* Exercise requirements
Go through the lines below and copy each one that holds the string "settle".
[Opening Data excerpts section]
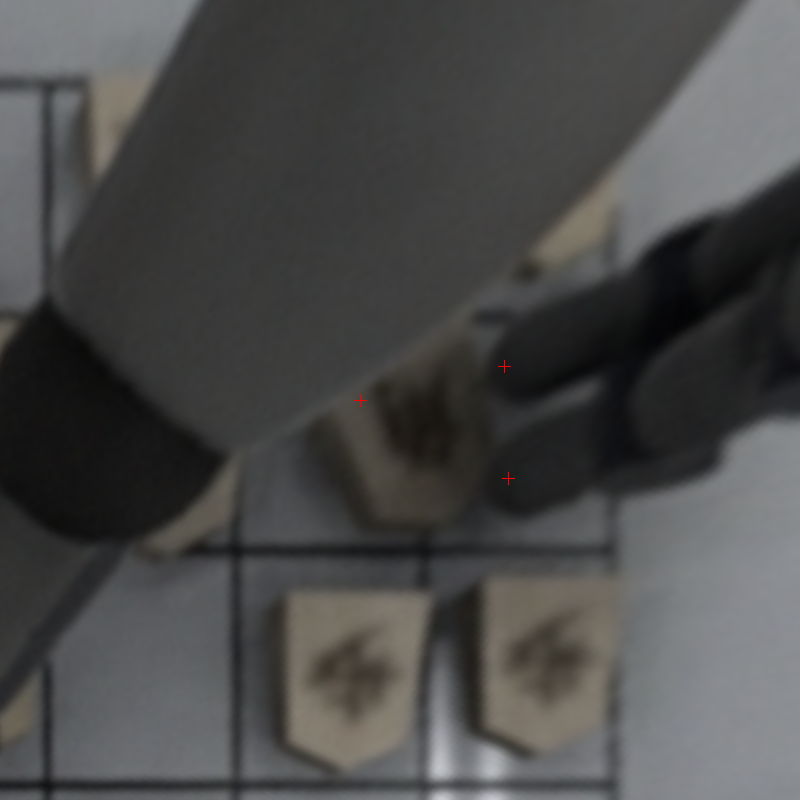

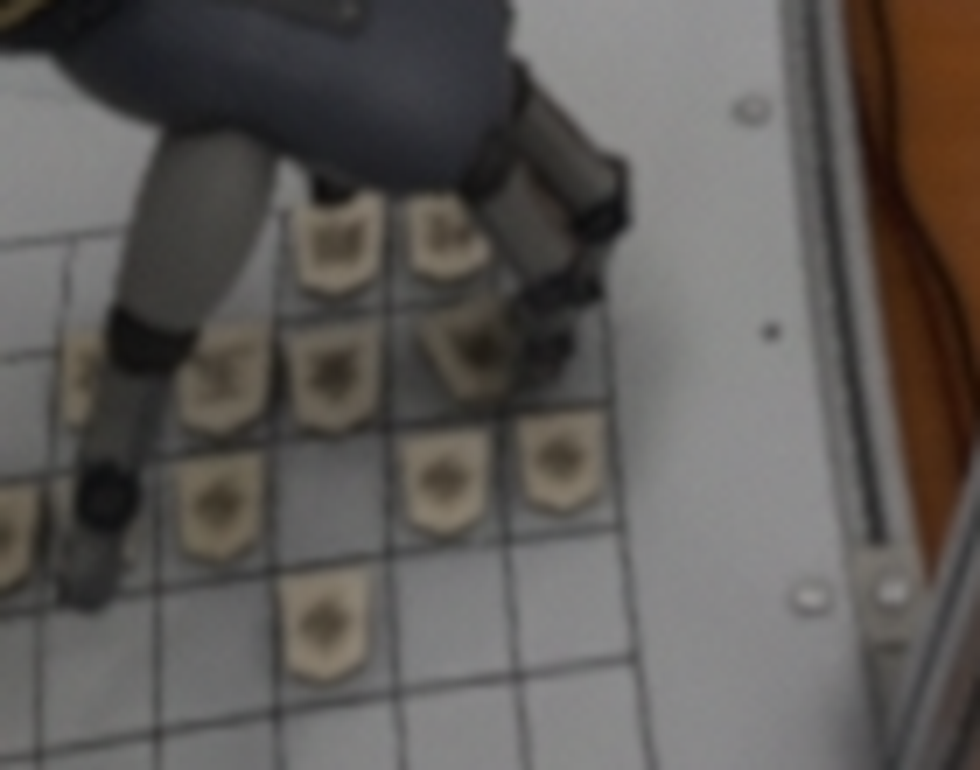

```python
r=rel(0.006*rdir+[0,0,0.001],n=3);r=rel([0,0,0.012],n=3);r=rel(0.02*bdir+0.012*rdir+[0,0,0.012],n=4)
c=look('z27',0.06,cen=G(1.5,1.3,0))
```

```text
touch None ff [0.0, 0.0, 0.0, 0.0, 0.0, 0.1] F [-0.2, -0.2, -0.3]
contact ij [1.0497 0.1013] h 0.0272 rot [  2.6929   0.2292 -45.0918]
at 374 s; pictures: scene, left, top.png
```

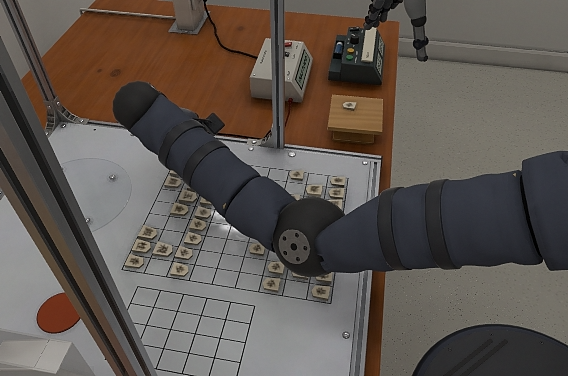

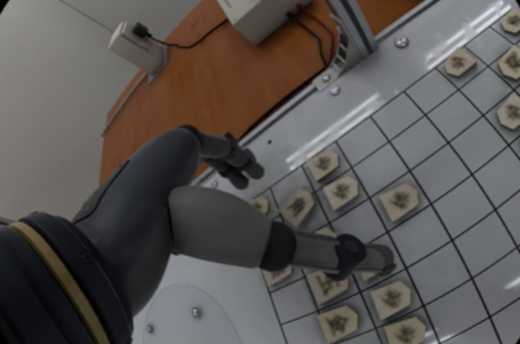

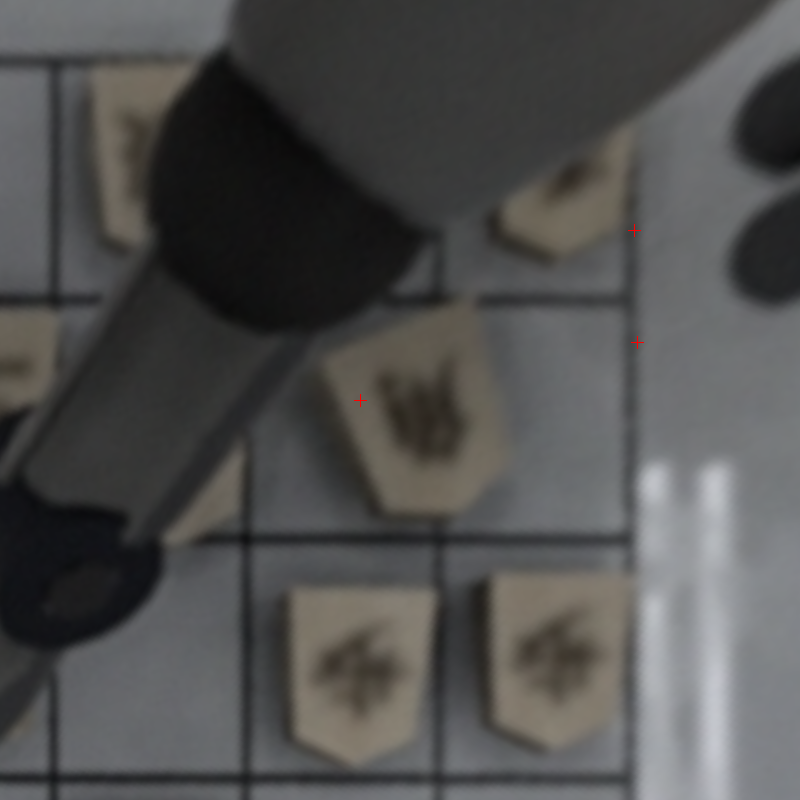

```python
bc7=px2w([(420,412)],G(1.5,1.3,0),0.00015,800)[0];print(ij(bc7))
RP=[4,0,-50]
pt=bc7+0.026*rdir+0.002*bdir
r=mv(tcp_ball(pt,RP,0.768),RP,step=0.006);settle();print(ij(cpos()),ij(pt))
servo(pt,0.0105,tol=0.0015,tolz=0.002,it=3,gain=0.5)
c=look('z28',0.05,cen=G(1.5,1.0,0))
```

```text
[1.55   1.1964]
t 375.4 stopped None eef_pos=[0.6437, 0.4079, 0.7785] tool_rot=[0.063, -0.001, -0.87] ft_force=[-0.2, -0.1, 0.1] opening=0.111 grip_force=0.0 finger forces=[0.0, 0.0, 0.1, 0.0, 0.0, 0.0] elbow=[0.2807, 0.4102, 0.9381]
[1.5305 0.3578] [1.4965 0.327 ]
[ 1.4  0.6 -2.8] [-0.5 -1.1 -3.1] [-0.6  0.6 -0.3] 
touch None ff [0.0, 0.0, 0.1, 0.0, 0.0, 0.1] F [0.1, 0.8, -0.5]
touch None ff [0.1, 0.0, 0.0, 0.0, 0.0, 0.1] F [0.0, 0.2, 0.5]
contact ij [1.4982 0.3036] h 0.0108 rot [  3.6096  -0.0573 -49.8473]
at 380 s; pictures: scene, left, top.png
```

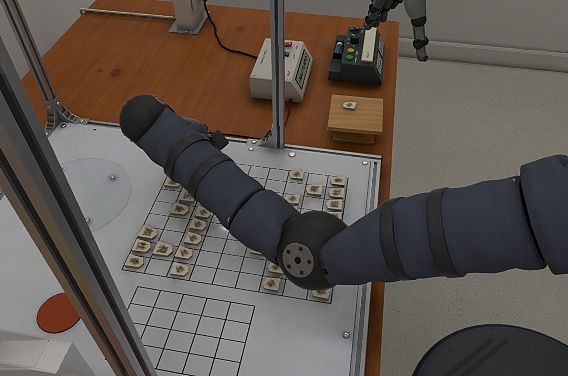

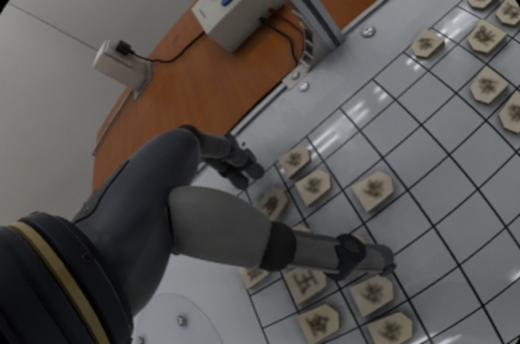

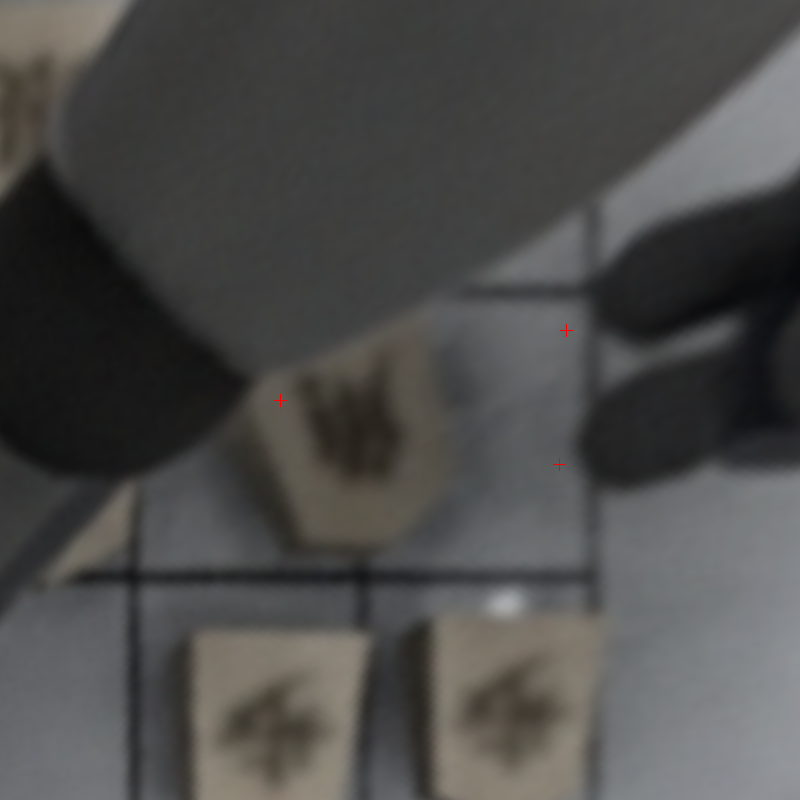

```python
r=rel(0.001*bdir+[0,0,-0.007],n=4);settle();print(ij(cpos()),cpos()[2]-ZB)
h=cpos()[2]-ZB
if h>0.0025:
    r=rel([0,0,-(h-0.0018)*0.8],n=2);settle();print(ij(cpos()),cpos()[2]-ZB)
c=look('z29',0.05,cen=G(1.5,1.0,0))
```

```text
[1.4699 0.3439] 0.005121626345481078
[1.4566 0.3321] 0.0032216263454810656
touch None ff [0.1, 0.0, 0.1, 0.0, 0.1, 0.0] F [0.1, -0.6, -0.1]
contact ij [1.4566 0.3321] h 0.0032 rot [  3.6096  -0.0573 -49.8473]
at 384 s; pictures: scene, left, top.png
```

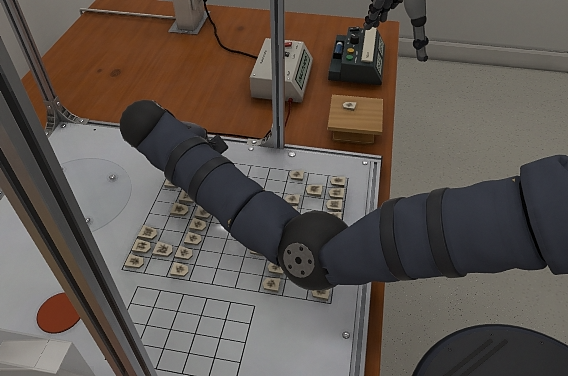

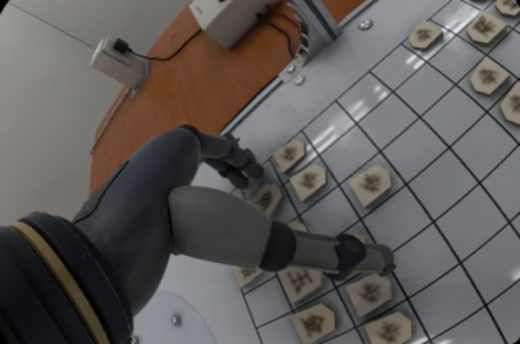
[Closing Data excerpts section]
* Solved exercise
r=mv(tcp_ball(pt,RP,0.768),RP,step=0.006);settle();print(ij(cpos()),ij(pt))
r=rel(0.001*bdir+[0,0,-0.007],n=4);settle();print(ij(cpos()),cpos()[2]-ZB)
    r=rel([0,0,-(h-0.0018)*0.8],n=2);settle();print(ij(cpos()),cpos()[2]-ZB)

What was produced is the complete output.